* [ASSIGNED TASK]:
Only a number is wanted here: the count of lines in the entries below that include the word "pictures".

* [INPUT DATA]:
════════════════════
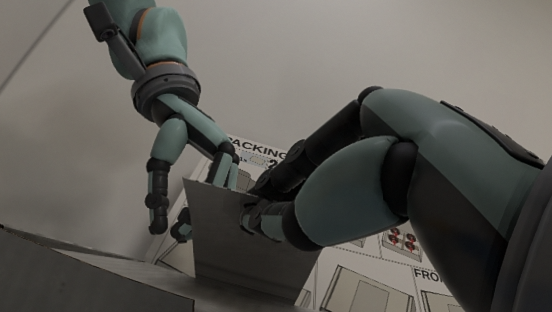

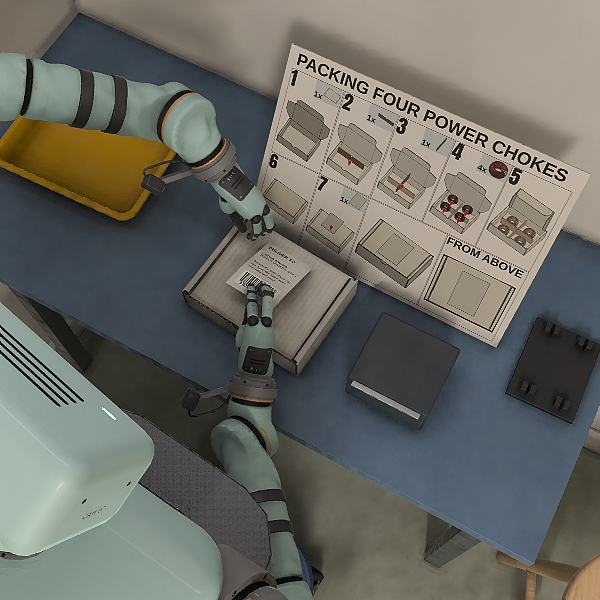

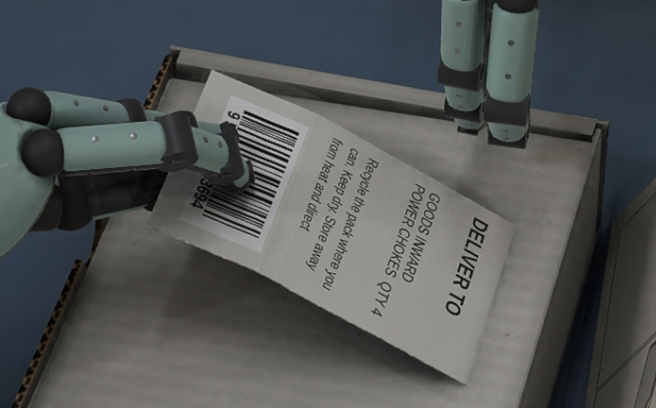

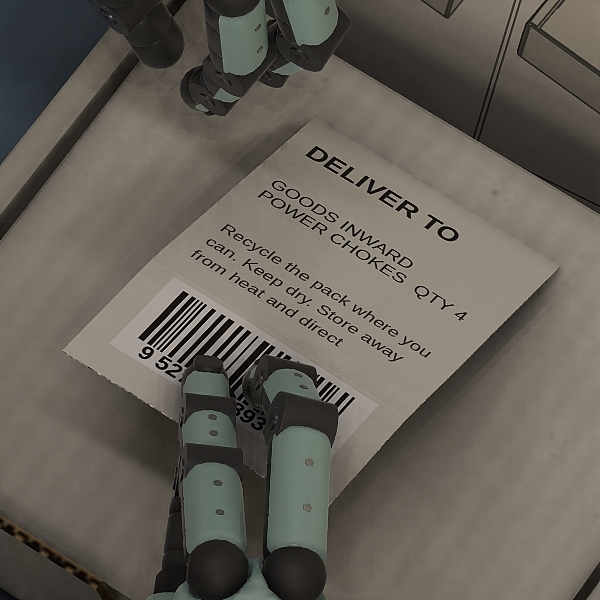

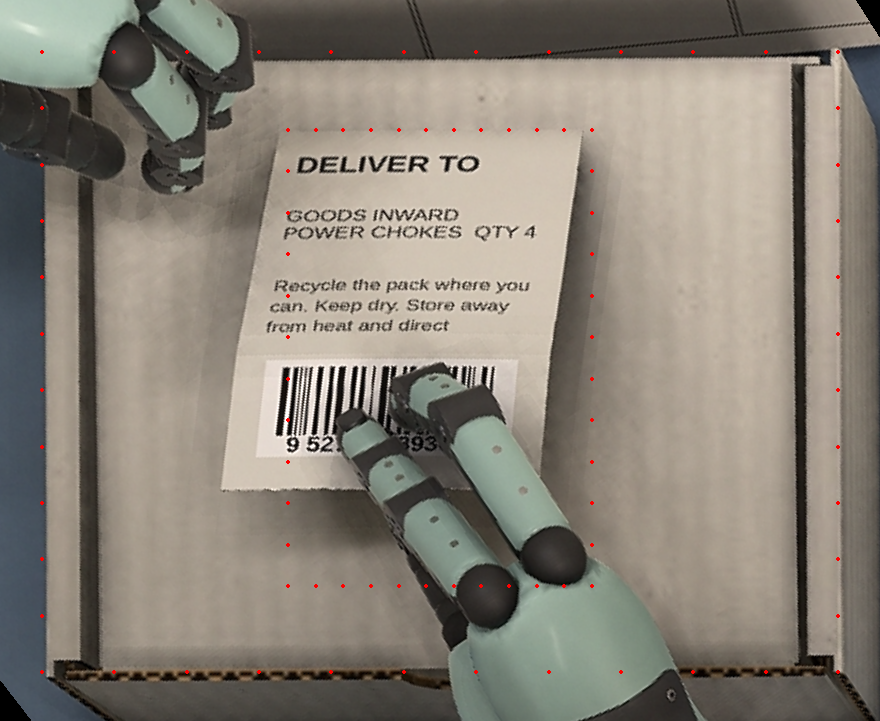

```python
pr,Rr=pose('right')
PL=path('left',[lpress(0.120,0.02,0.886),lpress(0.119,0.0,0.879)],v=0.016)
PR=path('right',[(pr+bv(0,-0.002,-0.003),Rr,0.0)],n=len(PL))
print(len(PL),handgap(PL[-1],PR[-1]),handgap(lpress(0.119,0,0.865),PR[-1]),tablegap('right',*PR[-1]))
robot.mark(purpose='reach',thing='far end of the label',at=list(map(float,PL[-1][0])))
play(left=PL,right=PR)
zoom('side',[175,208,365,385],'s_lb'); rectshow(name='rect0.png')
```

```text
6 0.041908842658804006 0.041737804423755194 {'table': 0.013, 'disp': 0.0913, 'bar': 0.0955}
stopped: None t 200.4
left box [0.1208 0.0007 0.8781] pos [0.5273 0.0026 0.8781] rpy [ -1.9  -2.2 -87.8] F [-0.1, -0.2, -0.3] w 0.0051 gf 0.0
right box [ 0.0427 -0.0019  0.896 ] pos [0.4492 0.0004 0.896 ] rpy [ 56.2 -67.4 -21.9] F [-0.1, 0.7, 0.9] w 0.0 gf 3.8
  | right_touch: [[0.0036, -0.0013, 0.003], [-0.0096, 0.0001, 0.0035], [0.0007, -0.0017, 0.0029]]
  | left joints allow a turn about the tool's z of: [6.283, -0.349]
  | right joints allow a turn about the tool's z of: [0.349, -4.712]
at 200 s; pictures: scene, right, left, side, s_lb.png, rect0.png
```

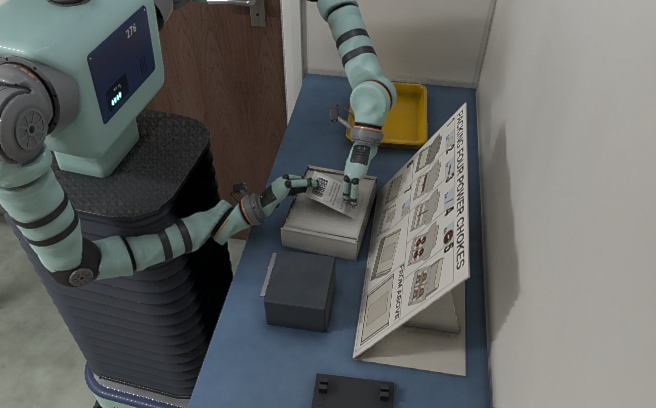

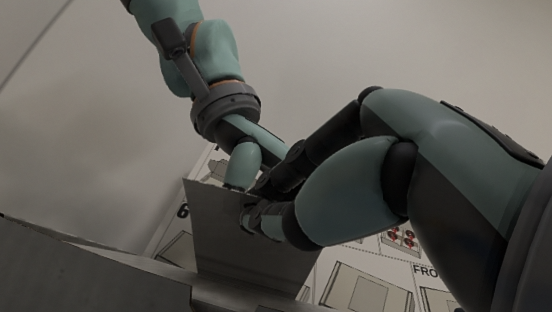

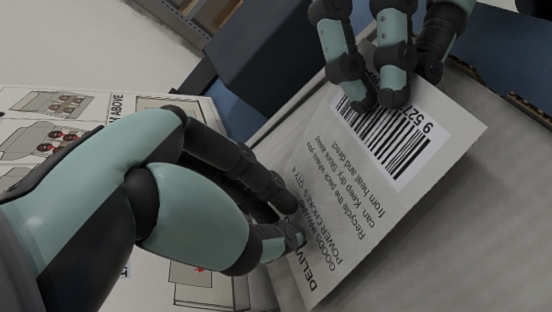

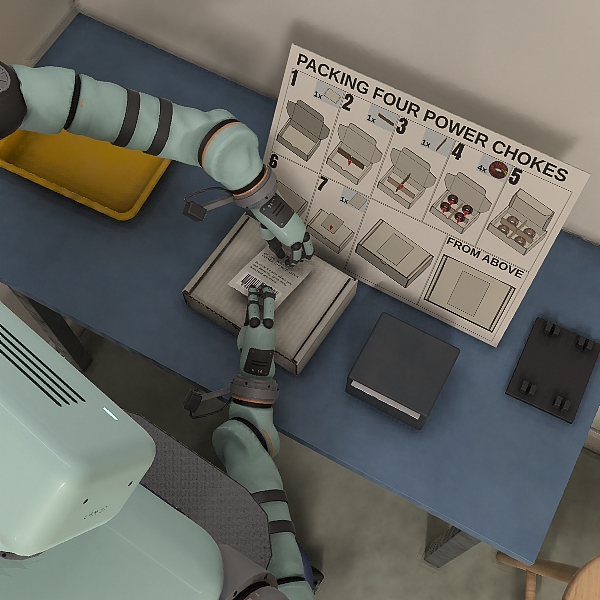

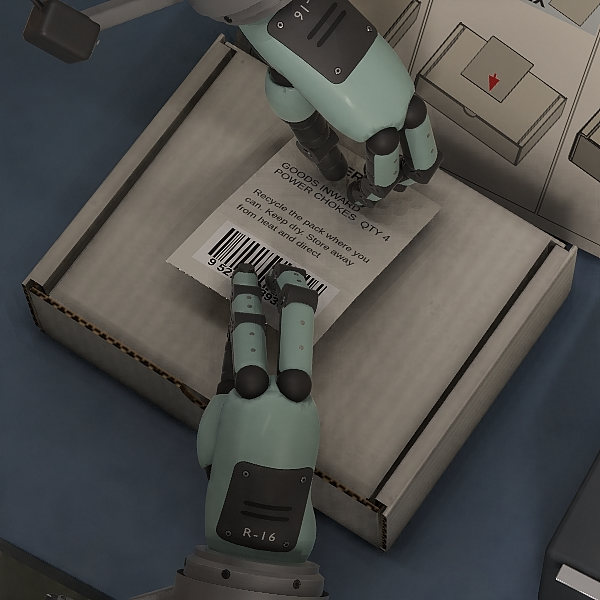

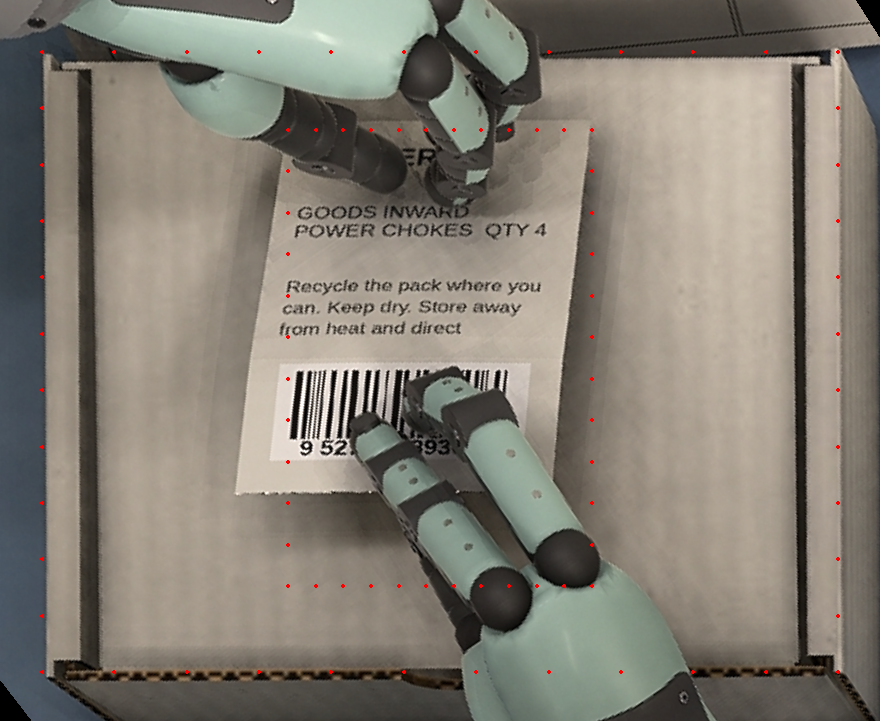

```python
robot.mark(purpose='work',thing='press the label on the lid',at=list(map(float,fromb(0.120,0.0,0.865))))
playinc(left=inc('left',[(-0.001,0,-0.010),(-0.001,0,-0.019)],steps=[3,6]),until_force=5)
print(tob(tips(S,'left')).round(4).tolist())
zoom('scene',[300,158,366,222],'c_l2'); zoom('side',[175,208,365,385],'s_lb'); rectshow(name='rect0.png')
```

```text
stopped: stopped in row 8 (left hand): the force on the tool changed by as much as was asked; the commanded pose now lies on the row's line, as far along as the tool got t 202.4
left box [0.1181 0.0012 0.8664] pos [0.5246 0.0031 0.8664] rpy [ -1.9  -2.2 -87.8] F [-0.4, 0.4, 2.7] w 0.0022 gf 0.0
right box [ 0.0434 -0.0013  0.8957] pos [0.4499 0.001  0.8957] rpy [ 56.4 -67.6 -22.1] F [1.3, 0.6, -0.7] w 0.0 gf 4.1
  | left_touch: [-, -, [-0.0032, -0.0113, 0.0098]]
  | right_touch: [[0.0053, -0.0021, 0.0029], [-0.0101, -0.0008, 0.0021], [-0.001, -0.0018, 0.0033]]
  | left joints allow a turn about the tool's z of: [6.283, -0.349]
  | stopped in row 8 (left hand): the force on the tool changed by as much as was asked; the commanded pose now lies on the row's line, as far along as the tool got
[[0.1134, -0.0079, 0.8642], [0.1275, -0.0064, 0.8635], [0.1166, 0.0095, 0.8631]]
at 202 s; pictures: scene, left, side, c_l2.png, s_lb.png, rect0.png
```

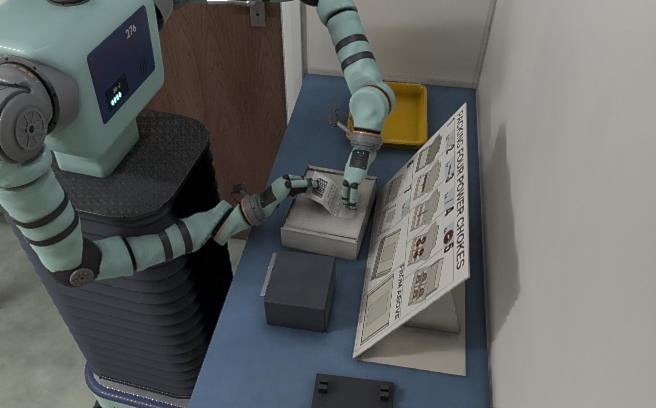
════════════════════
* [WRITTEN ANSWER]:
2